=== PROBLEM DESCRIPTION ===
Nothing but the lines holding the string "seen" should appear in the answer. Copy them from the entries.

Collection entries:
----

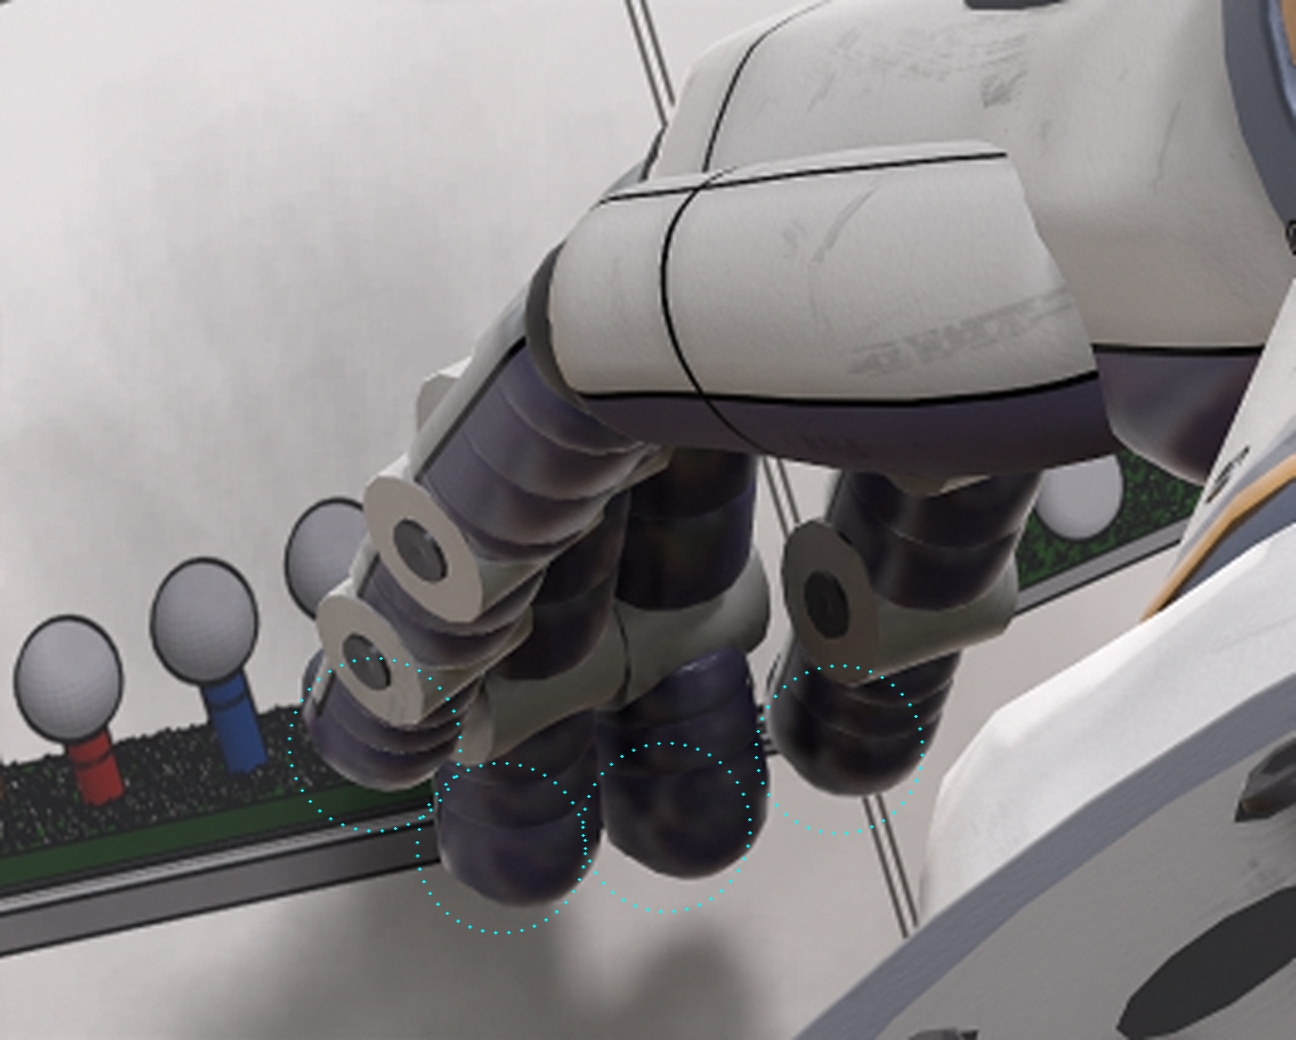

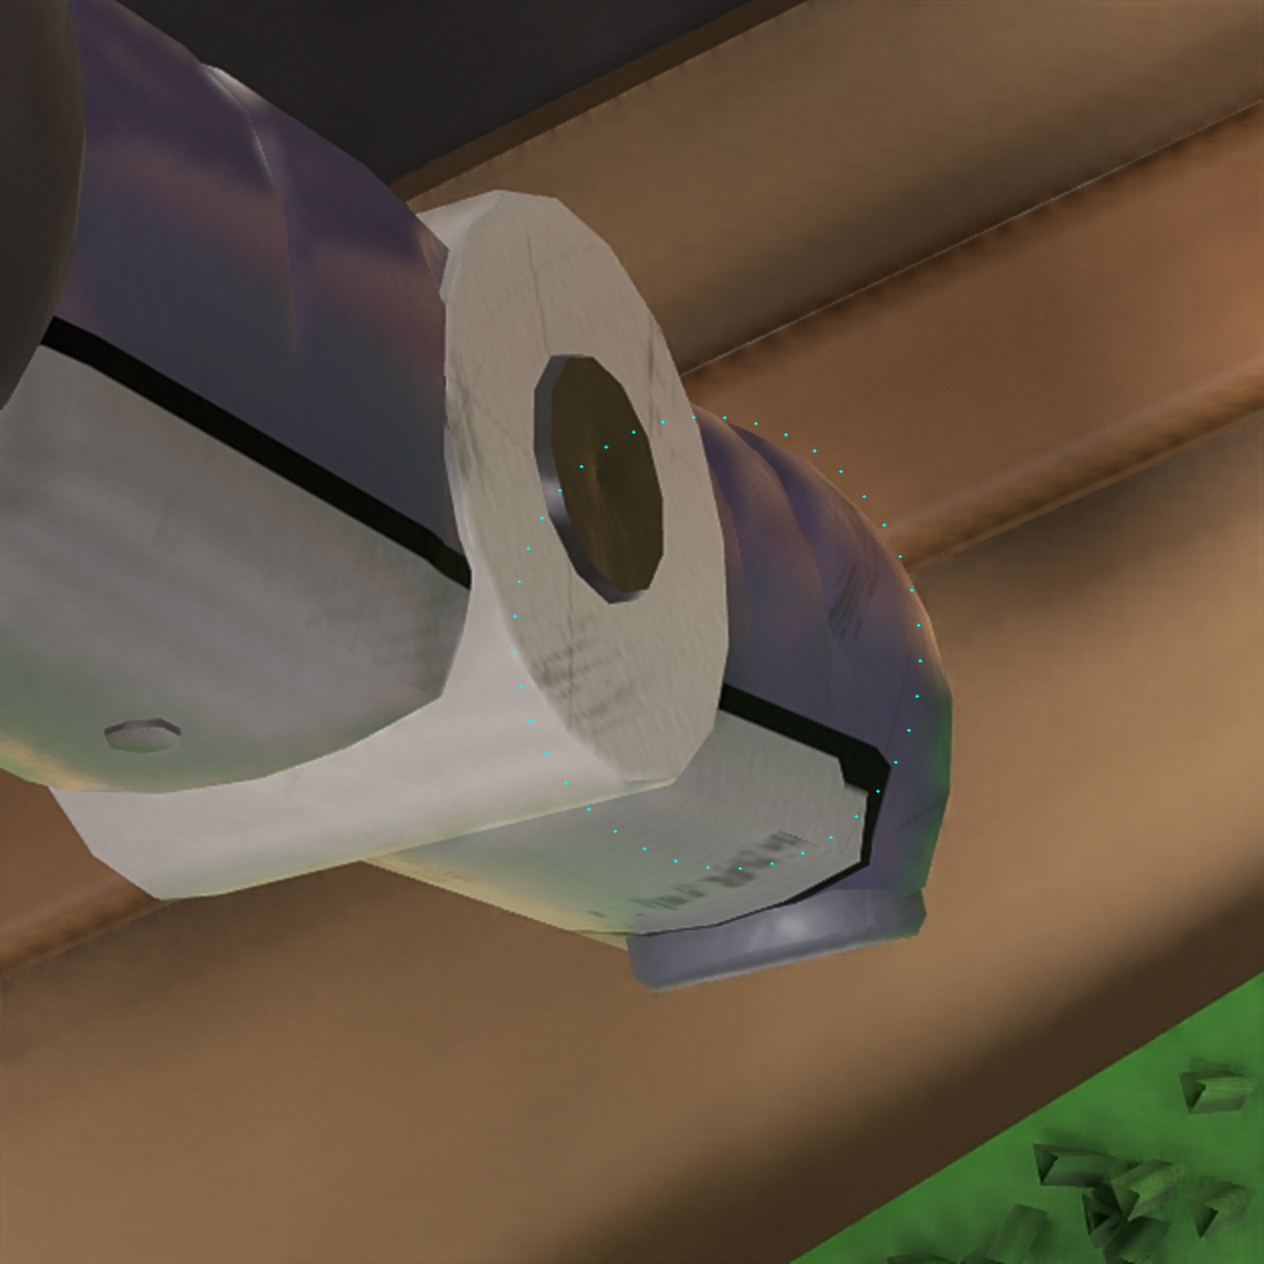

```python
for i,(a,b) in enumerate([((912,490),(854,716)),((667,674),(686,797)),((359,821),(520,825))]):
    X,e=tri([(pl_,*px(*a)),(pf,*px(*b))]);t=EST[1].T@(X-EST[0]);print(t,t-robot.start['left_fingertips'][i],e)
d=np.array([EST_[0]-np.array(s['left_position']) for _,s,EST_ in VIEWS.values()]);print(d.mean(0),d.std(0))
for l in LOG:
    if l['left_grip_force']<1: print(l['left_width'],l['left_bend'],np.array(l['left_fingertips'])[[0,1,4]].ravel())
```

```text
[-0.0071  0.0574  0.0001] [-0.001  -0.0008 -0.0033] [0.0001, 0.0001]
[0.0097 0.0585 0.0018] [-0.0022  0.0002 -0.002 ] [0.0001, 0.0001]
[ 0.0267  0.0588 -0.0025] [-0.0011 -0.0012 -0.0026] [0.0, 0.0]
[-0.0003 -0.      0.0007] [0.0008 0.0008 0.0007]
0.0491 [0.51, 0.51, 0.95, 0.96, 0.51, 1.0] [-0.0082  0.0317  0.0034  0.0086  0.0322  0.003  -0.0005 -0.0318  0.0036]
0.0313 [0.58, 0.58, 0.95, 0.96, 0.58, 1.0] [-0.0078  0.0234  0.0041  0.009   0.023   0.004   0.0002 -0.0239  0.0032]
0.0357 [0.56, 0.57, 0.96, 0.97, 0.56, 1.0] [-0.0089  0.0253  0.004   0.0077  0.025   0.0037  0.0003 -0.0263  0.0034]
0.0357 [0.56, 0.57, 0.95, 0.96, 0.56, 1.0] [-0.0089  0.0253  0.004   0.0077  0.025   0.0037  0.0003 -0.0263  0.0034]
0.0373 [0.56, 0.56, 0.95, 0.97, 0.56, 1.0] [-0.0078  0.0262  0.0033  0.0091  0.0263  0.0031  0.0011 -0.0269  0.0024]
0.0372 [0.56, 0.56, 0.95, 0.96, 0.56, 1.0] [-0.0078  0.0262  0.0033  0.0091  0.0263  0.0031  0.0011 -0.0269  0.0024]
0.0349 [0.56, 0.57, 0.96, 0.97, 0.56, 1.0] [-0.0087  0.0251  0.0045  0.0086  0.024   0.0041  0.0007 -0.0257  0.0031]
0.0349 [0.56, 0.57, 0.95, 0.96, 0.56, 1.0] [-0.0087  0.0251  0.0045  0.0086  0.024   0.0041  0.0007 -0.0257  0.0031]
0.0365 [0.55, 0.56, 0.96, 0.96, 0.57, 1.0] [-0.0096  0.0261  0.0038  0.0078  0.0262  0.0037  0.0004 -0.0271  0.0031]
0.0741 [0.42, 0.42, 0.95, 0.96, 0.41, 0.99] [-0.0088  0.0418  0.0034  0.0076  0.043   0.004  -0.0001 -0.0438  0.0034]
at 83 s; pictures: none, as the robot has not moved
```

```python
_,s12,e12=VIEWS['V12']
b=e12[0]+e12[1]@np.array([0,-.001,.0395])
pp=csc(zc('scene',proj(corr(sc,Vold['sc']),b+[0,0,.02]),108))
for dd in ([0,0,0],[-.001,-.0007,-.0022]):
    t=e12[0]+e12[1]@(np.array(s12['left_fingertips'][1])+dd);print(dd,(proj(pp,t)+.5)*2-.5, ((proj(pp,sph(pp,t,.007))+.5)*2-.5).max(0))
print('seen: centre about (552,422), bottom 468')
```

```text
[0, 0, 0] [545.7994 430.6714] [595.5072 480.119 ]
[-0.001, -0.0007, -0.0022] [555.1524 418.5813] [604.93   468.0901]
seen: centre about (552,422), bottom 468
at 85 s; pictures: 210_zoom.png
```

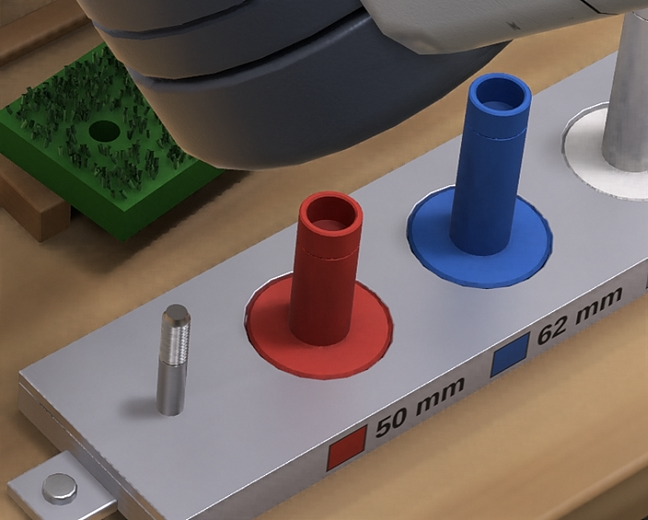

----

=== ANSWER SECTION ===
print('seen: centre about (552,422), bottom 468')
seen: centre about (552,422), bottom 468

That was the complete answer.